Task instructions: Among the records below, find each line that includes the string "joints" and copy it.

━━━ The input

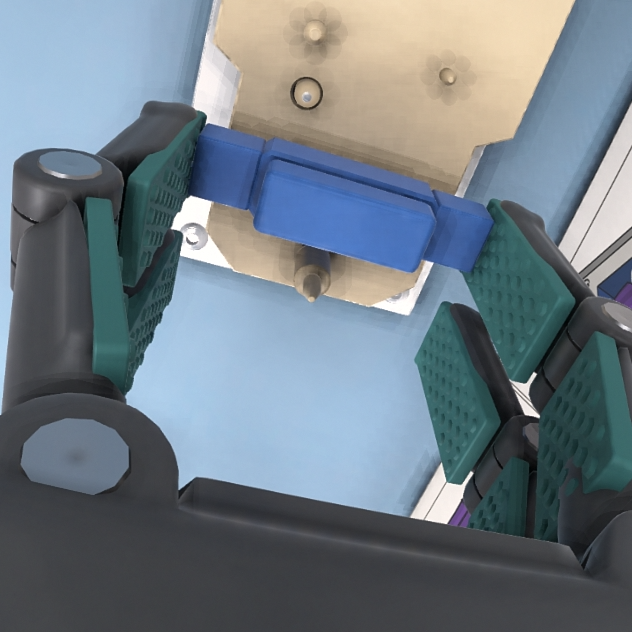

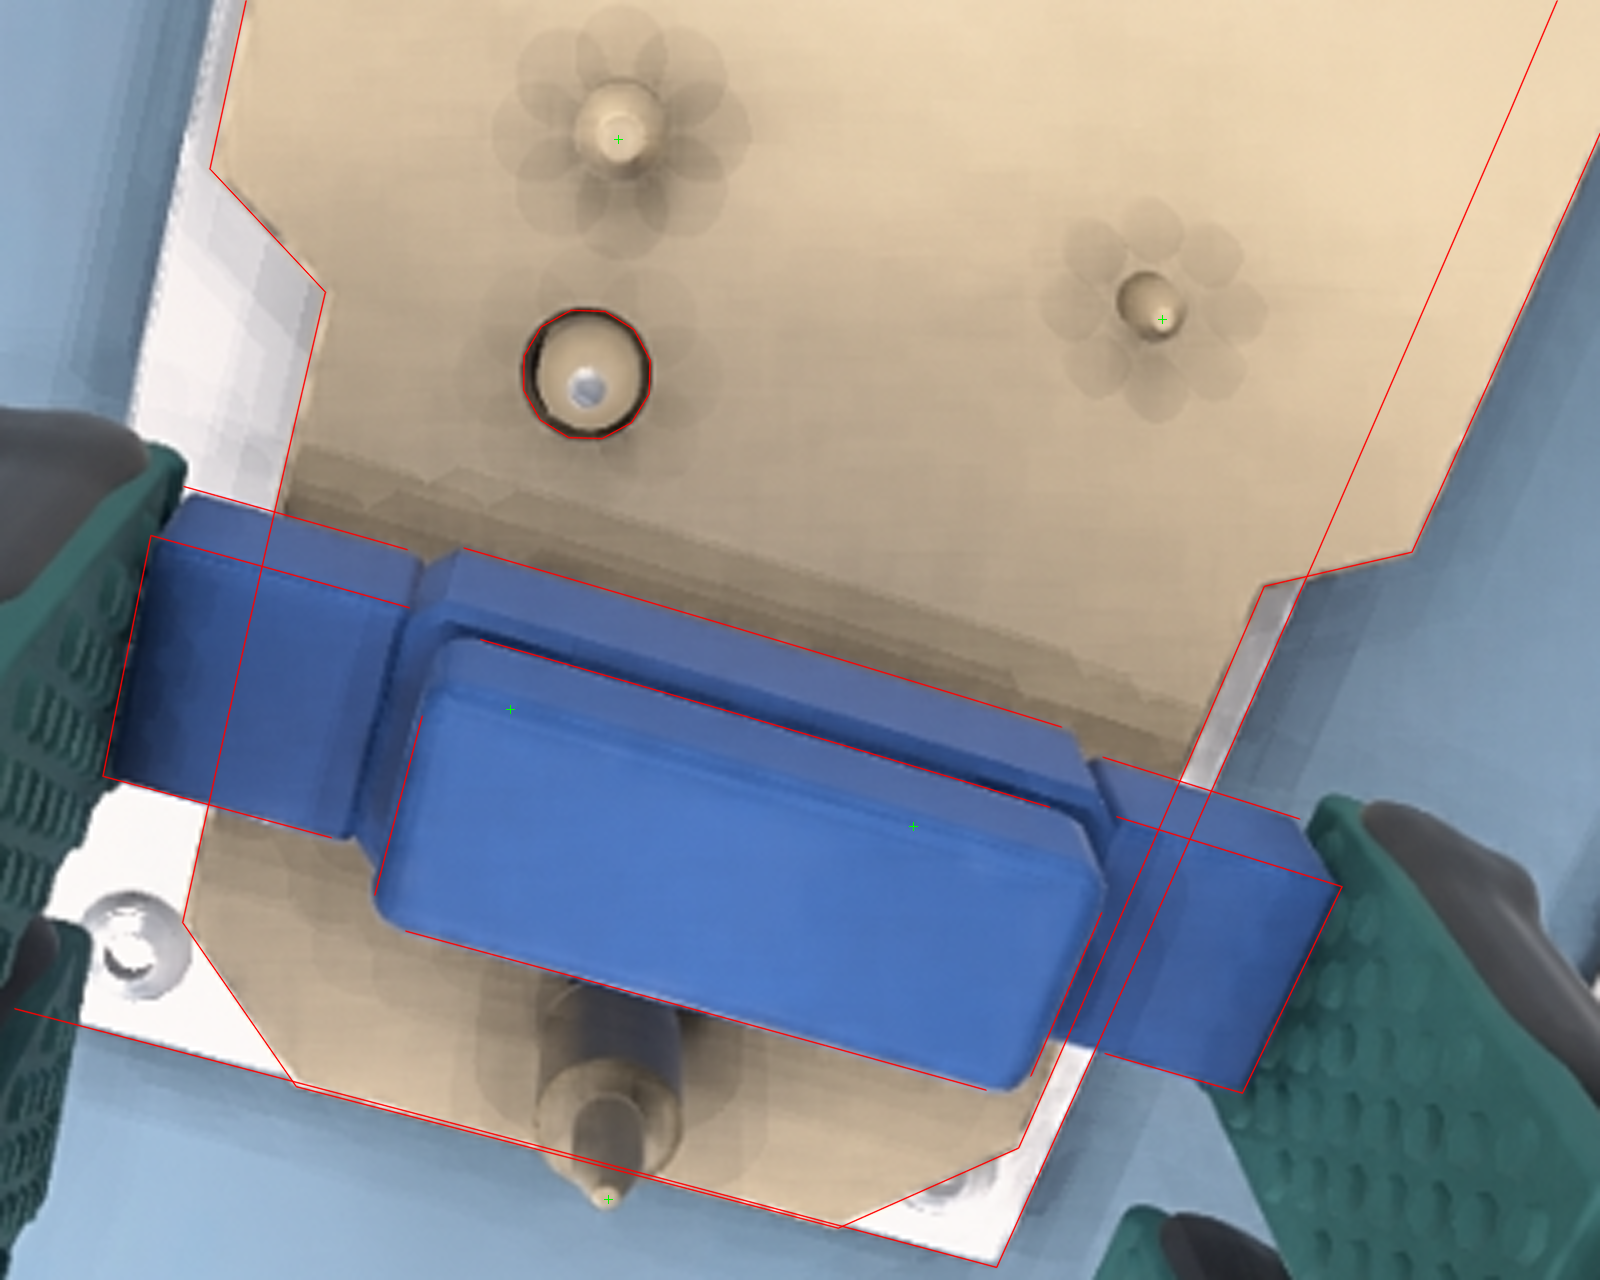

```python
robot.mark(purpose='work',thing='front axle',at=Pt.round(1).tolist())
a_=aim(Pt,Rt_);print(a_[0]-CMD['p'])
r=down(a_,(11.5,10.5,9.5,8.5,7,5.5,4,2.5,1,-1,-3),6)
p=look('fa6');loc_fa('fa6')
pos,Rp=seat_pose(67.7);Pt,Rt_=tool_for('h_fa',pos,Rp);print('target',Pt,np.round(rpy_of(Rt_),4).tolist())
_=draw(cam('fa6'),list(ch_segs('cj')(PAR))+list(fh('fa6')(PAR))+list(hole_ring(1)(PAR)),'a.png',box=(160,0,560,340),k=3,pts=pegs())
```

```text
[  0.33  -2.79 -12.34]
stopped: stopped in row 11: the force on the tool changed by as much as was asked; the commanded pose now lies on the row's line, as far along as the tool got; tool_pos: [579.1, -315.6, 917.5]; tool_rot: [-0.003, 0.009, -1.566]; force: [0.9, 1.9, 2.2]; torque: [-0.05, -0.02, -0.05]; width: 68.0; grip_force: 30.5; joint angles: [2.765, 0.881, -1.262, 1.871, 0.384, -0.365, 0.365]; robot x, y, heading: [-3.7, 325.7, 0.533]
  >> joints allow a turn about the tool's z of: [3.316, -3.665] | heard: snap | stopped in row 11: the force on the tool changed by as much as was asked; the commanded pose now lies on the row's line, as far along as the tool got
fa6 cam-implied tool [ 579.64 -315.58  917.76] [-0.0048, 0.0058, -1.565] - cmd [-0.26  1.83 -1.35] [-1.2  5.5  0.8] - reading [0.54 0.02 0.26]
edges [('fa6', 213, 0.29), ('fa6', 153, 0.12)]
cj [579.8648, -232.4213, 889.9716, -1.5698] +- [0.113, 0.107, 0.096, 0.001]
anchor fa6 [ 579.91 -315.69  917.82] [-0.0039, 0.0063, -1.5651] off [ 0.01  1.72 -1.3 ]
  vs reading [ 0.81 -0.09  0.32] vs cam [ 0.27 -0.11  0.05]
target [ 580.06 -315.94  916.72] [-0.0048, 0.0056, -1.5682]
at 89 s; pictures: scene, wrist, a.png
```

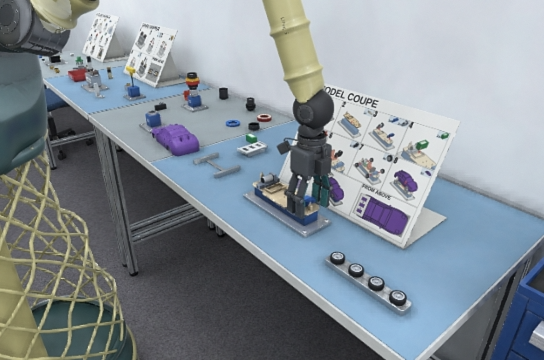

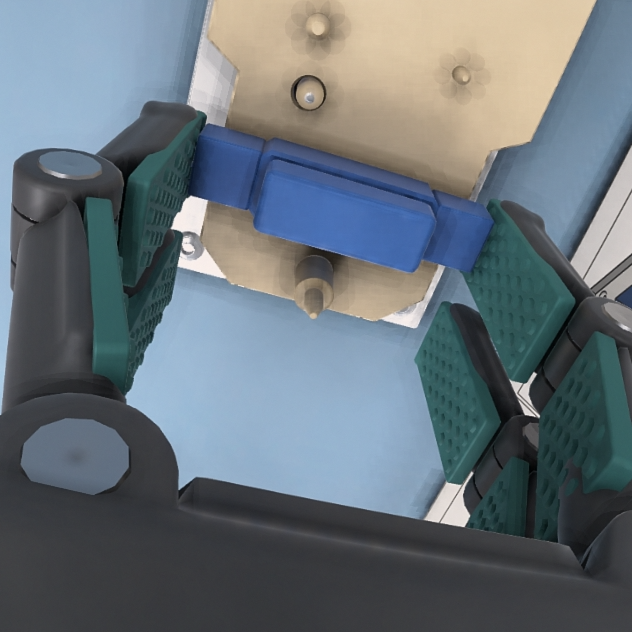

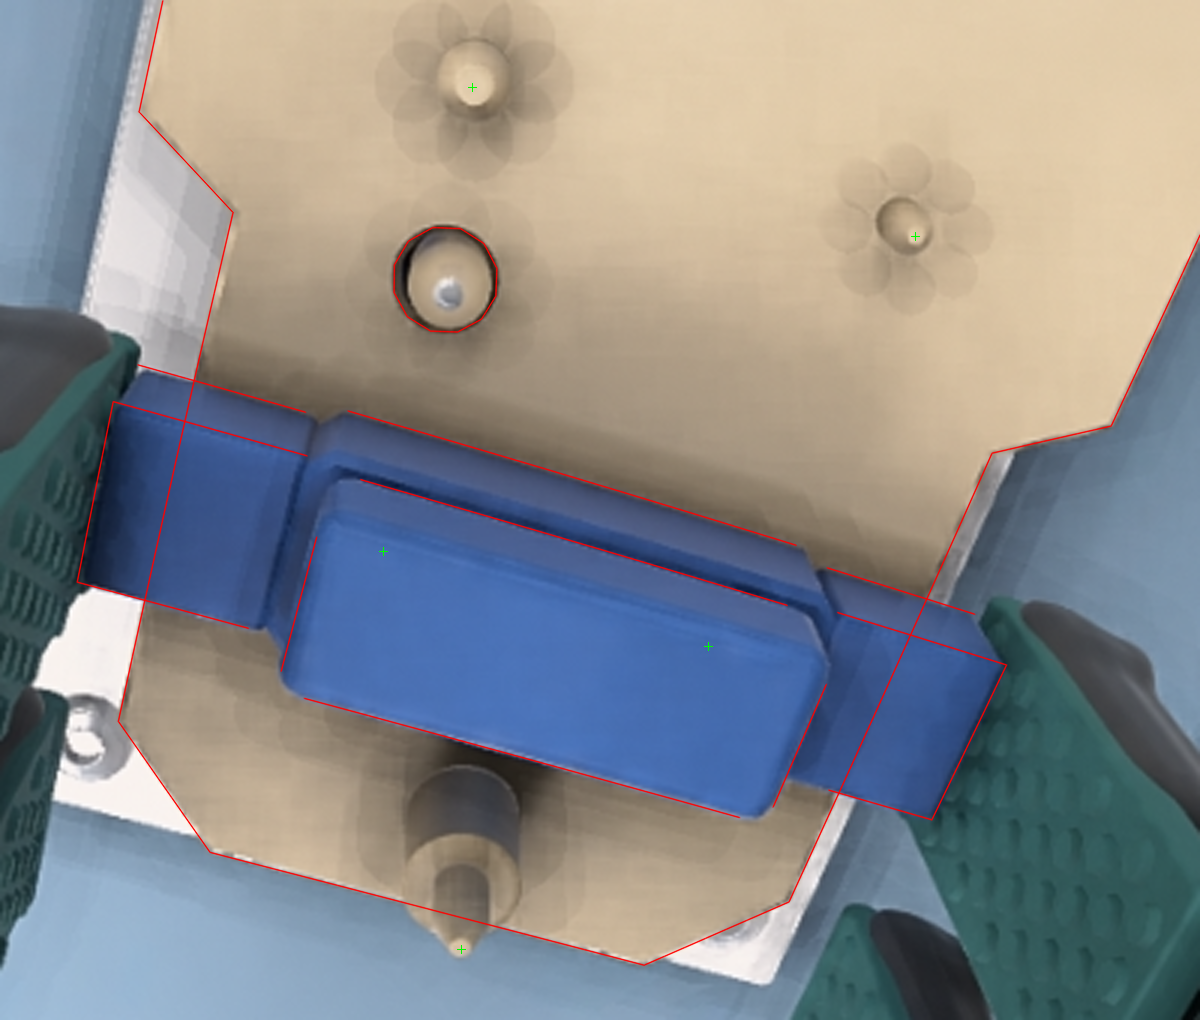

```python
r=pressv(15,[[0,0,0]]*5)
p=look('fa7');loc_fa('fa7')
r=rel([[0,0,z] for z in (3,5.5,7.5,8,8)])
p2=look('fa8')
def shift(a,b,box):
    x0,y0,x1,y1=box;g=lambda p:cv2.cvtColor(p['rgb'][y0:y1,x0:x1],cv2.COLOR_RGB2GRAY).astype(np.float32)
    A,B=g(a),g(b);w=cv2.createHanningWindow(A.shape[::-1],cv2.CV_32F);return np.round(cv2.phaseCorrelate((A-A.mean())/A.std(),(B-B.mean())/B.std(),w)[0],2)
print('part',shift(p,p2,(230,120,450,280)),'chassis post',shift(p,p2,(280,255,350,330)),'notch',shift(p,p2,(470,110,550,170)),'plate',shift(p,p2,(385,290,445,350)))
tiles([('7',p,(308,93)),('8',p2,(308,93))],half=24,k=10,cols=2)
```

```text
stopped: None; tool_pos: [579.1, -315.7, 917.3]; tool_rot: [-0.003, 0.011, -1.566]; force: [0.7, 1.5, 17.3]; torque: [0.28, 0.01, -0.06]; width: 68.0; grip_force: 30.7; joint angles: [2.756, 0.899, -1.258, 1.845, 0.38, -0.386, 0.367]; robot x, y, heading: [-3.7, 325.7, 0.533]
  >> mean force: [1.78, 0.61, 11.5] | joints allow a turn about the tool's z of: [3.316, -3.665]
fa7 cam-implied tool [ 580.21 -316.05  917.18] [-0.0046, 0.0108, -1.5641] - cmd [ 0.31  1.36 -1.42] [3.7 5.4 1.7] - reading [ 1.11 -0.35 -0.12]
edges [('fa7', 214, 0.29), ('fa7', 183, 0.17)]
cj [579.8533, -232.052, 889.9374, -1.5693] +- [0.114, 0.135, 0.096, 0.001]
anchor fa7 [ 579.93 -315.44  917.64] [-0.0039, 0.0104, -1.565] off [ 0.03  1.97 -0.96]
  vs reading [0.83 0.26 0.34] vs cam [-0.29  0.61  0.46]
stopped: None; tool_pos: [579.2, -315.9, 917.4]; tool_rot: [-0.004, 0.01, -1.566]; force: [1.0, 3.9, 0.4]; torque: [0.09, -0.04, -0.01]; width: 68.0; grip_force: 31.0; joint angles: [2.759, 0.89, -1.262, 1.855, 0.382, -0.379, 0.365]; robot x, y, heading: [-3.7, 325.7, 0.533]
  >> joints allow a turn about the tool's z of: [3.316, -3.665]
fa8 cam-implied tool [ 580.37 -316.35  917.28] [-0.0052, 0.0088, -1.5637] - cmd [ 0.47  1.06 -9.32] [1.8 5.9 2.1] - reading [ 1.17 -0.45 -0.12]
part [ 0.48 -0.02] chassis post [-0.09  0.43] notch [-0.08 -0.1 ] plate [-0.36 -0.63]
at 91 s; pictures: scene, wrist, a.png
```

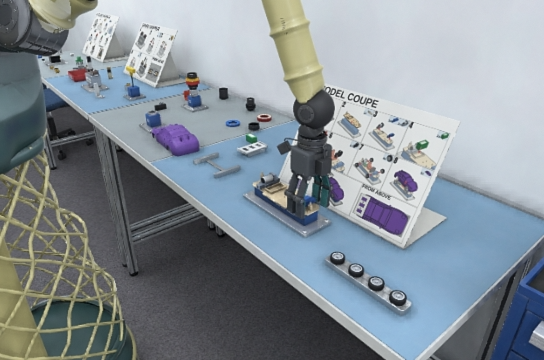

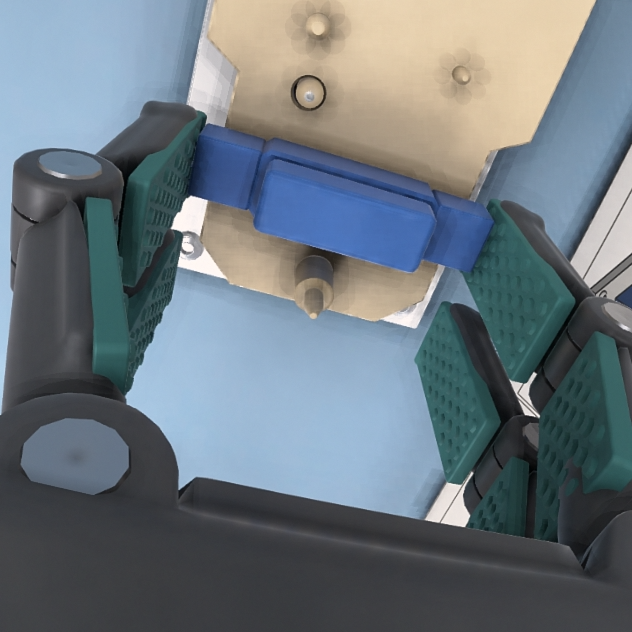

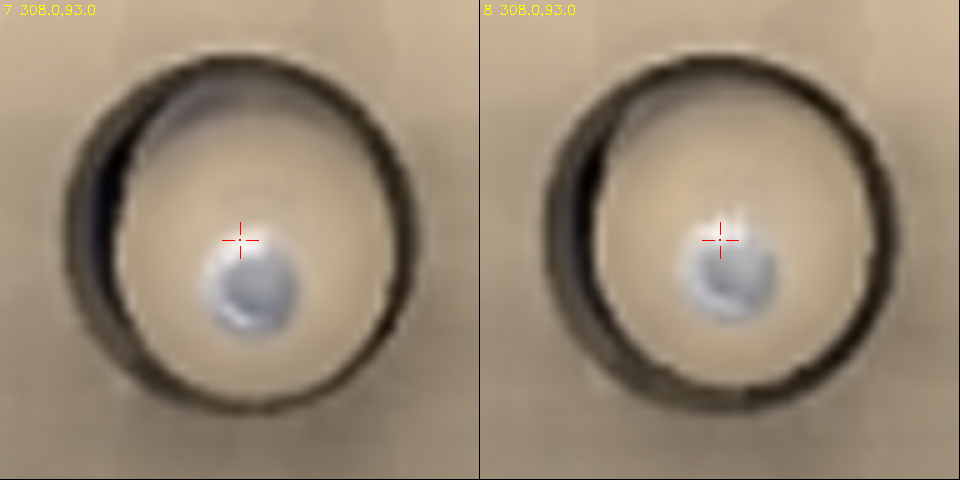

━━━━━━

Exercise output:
  >> joints allow a turn about the tool's z of: [3.316, -3.665] | heard: snap | stopped in row 11: the force on the tool changed by as much as was asked; the commanded pose now lies on the row's line, as far along as the tool got
  >> mean force: [1.78, 0.61, 11.5] | joints allow a turn about the tool's z of: [3.316, -3.665]
  >> joints allow a turn about the tool's z of: [3.316, -3.665]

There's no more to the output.